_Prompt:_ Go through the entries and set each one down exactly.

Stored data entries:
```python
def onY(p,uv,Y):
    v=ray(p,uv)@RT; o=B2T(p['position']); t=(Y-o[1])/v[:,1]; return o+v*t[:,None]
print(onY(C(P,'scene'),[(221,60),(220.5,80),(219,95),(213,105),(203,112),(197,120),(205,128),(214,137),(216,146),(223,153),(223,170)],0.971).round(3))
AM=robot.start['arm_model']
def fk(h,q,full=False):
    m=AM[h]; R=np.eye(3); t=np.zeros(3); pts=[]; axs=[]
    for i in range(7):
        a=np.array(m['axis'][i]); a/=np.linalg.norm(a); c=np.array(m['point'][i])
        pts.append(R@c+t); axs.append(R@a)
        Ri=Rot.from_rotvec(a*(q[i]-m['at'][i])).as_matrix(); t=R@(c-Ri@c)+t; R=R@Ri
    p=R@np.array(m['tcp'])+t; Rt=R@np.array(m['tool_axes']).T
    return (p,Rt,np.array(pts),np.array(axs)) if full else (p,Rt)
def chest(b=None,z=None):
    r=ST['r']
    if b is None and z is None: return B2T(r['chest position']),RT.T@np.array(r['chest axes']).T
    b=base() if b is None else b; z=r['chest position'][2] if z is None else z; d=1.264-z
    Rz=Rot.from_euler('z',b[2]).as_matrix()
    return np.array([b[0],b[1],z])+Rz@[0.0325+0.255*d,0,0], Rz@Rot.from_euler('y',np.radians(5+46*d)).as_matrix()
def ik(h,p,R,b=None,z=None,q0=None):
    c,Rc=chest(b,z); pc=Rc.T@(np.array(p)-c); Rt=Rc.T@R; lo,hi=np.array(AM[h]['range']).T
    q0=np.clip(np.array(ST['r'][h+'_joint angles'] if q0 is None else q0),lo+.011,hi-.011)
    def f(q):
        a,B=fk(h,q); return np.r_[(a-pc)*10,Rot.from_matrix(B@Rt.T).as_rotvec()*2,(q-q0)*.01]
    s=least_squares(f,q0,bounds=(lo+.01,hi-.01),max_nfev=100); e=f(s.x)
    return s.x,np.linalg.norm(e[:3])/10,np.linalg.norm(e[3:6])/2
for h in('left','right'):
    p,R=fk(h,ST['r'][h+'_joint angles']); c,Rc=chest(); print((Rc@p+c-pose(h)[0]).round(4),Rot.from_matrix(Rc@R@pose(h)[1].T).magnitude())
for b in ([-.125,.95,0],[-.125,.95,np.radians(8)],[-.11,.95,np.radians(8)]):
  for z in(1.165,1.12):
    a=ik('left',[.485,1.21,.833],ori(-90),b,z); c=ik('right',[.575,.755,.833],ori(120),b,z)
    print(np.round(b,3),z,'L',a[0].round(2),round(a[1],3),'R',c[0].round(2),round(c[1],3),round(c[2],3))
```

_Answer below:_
```python
def onY(p,uv,Y):
    v=ray(p,uv)@RT; o=B2T(p['position']); t=(Y-o[1])/v[:,1]; return o+v*t[:,None]
print(onY(C(P,'scene'),[(221,60),(220.5,80),(219,95),(213,105),(203,112),(197,120),(205,128),(214,137),(216,146),(223,153),(223,170)],0.971).round(3))
AM=robot.start['arm_model']
def fk(h,q,full=False):
    m=AM[h]; R=np.eye(3); t=np.zeros(3); pts=[]; axs=[]
    for i in range(7):
        a=np.array(m['axis'][i]); a/=np.linalg.norm(a); c=np.array(m['point'][i])
        pts.append(R@c+t); axs.append(R@a)
        Ri=Rot.from_rotvec(a*(q[i]-m['at'][i])).as_matrix(); t=R@(c-Ri@c)+t; R=R@Ri
    p=R@np.array(m['tcp'])+t; Rt=R@np.array(m['tool_axes']).T
    return (p,Rt,np.array(pts),np.array(axs)) if full else (p,Rt)
def chest(b=None,z=None):
    r=ST['r']
    if b is None and z is None: return B2T(r['chest position']),RT.T@np.array(r['chest axes']).T
    b=base() if b is None else b; z=r['chest position'][2] if z is None else z; d=1.264-z
    Rz=Rot.from_euler('z',b[2]).as_matrix()
    return np.array([b[0],b[1],z])+Rz@[0.0325+0.255*d,0,0], Rz@Rot.from_euler('y',np.radians(5+46*d)).as_matrix()
def ik(h,p,R,b=None,z=None,q0=None):
    c,Rc=chest(b,z); pc=Rc.T@(np.array(p)-c); Rt=Rc.T@R; lo,hi=np.array(AM[h]['range']).T
    q0=np.clip(np.array(ST['r'][h+'_joint angles'] if q0 is None else q0),lo+.011,hi-.011)
    def f(q):
        a,B=fk(h,q); return np.r_[(a-pc)*10,Rot.from_matrix(B@Rt.T).as_rotvec()*2,(q-q0)*.01]
    s=least_squares(f,q0,bounds=(lo+.01,hi-.01),max_nfev=100); e=f(s.x)
    return s.x,np.linalg.norm(e[:3])/10,np.linalg.norm(e[3:6])/2
for h in('left','right'):
    p,R=fk(h,ST['r'][h+'_joint angles']); c,Rc=chest(); print((Rc@p+c-pose(h)[0]).round(4),Rot.from_matrix(Rc@R@pose(h)[1].T).magnitude())
for b in ([-.125,.95,0],[-.125,.95,np.radians(8)],[-.11,.95,np.radians(8)]):
  for z in(1.165,1.12):
    a=ik('left',[.485,1.21,.833],ori(-90),b,z); c=ik('right',[.575,.755,.833],ori(120),b,z)
    print(np.round(b,3),z,'L',a[0].round(2),round(a[1],3),'R',c[0].round(2),round(c[1],3),round(c[2],3))
```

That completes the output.